Male-female conversation is
cross-cultural communication. Culture is simply a network of habits and patterns
gleaned from past experience, and women and men have different past
experiences. From the time they’re born, they’re treated differently, talked to
differently, and talk differently as a result. Boys and girls grow up in
different worlds, even if they grow up in the same house. And as adults they
travel in different worlds, reinforcing patterns established in childhood. These
cultural differences include different expectations about the role of talk in
relationships and how it fulfills that role. Everyone knows that as a
relationship becomes long-term, its terms change. But women and men often
differ in how they expect them to change. Many women feel, “After all this
time, you should know what I want without my telling you.” Many men feel, “after
all this time, we should be able to tell each other what we want.” These incongruent expectations
capture one of the key differences between men and women.

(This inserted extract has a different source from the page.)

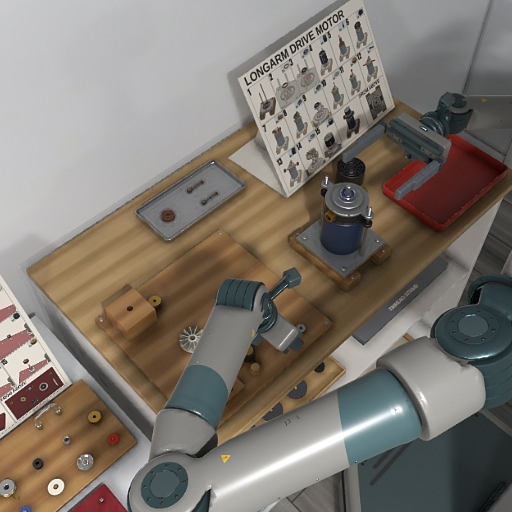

Communication is always
a matter of balancing conflicting needs for involvement and independence. Being
understood without saying what you mean gives a payoff in involvement, and that
is why women value it so highly. If you want to be understood
without saying what you mean explicitly in words, you must convey meaning
somewhere else—in how words are spoken, or by metamessages. Thus it stands to
reason that women are often more attuned than men to be metamessages of talk. When
women surmise meaning in this way, it seems mysterious to men, who call it “women’s
intuition” (if they think it’s right) or “reading things in” (if they think it’s
wrong). Indeed, it could be wrong, since metamessages are not no record. And even
if it is right, there is still the question of scale: How significant are the
metamessages that are there? Metamessages are a form of
indirectness. Women are more likely to be indirect, and to try to reach
agreement by negotiation. Another way to understand this preference is that
negotiation allows a display of solidarity, which women prefer to the display of
power (even though the aim may be the same—getting what you want). Unfortunately,
power and solidarity are bought with the same currency: Ways of talking
intended to create solidarity have the simultaneous effect of framing power
differences. When they think they’re being nice, women often end up appearing differential
and unsure of themselves or of what they want. When styles differ,
misunderstandings are always rife. As their different styles create
misunderstandings, women and men try to clear them up by talking things out. These
pitfalls are compounded in talks between men and women because they have
different ways of going about talking things out, and different assumptions
about the significance of going about it. Why are women more attuned to
metamessages? Because they are more focused on involvement, that is, on
relationships among people, and it is through metamessages that relationships
among people are established and maintained. If you want to take the
temperature and check the vital signs of a relationship, the barometers to
check are its metamessages: what is said and how. Everyone can see these signals,
but whether or not we pay attention to them is another matter—a matter of being
sensitized. Once you are sensitized, you can’t roll your antennae back in; they’re
stuck in the extended position.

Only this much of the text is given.